[Talk-us] Trunk versus motorway
Adam Franco
adamfranco at gmail.com
Sun Dec 2 22:18:52 UTC 2018
I'm not saying that the surface junction itself would still be motorway (or
even the area of reduced speed approaching it), but once one is far enough
beyond those limiting features and the speeds and other aspects are the
same as the rest of the motorway, the roadway is functionally a motorway. I
think the issue is that you take the word "include" to mean any segment
possibly touching a surface junction, at any distance from that junction.
It seems that most of the rest of us feel that there is some distance (e.g.

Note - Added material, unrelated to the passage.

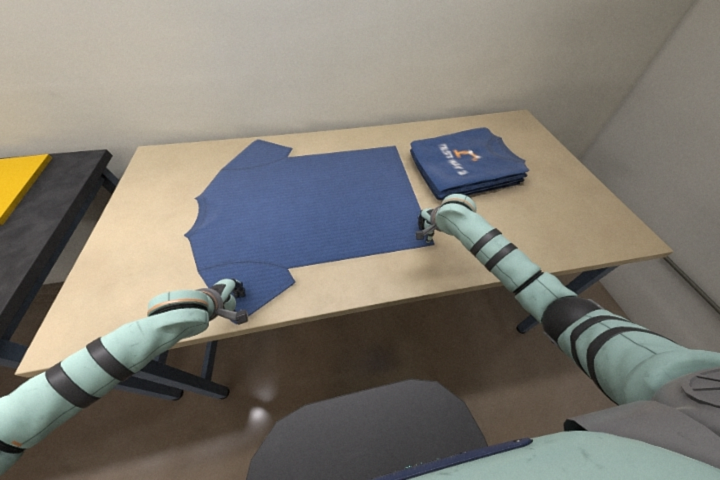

over the horizon, miles away, before a speed reduction, etc) where junction
is far enough off that it is separate from the character of the roadway one
is on.
I've never been to OK and don't know your roadway in question well enough
to weigh in on that specific case, but I would oppose a rule that said that
motorways can never continue to the position where the road character
changes (e.g. signage, speed reduction) leading to a final surface
intersection.
On Sun, Dec 2, 2018 at 5:03 PM Paul Johnson <baloo at ursamundi.org> wrote:
> The commonly accepted definition of freeways in the US excludes surface
> junctions, whereas expressways (trunks) does include intersections. I
> honestly am surprised a group of roadgeeks isn't more attuned to this
> distinction.
>
> On Sun, Dec 2, 2018 at 3:15 PM Adam Franco <adamfranco at gmail.com> wrote:
>
>> On Sun, Dec 2, 2018 at 1:36 AM Paul Johnson <baloo at ursamundi.org> wrote:
>>
>>>
>>> On Sun, Dec 2, 2018 at 12:30 AM Bryan Housel <bhousel at gmail.com> wrote:
>>>
>>>> I do understand your point, but a dozen or so people on talk-us and the
>>>> six or so people on that changeset 64919426
>>>>
>>>
>>> Well, 1 person, an AA roads troll and like 5 sockpuppets. There's also
>>> a number of people in this thread that do agree with me.
>>>
>>>
>>>> discussion all disagree with you. Is there nothing that would make you
>>>> reconsider?
>>>>
>>>
>>> Get the commonly used definition of a freeway changed to include
>>> intersections. Good luck!
>>>
>>
>> Since you are asking for more declaration of support/opposition, I'm a
>> relatively disinterested-in-motorways mapper that has been following along
>> with this thread. Paul, I think your read of a motorway definition is
>> overly rigid and I agree with Richie, Bryan, and the others that a motorway
>> classification may continue beyond the last interchange.
>>
>> If one is traveling past the last interchange one may be traveling in a
>> "motorway zone" where high speeds, grade separation of crossing roads, dual
>> carriageway, etc all continue to exist. As Richie pointed out, there will
>> be some place where "caution freeway ends", "intersection ahead" or slowing
>> speed limit signage indicates a transition out of the motorway zone to
>> something else. That seems like a vastly more appropriate place to change
>> the tagging from motorway to trunk/primary. Choosing the point of the last
>> interchange doesn't make sense as there may be many miles on both sides of
>> the last interchange where the roadway is functionally the same -- where
>> standing and looking at the road it shows all of the characteristics of a
>> motorway. It is confusing to think that an at-grade intersection far over
>> the horizon would force a long final segment of road to change
>> classification.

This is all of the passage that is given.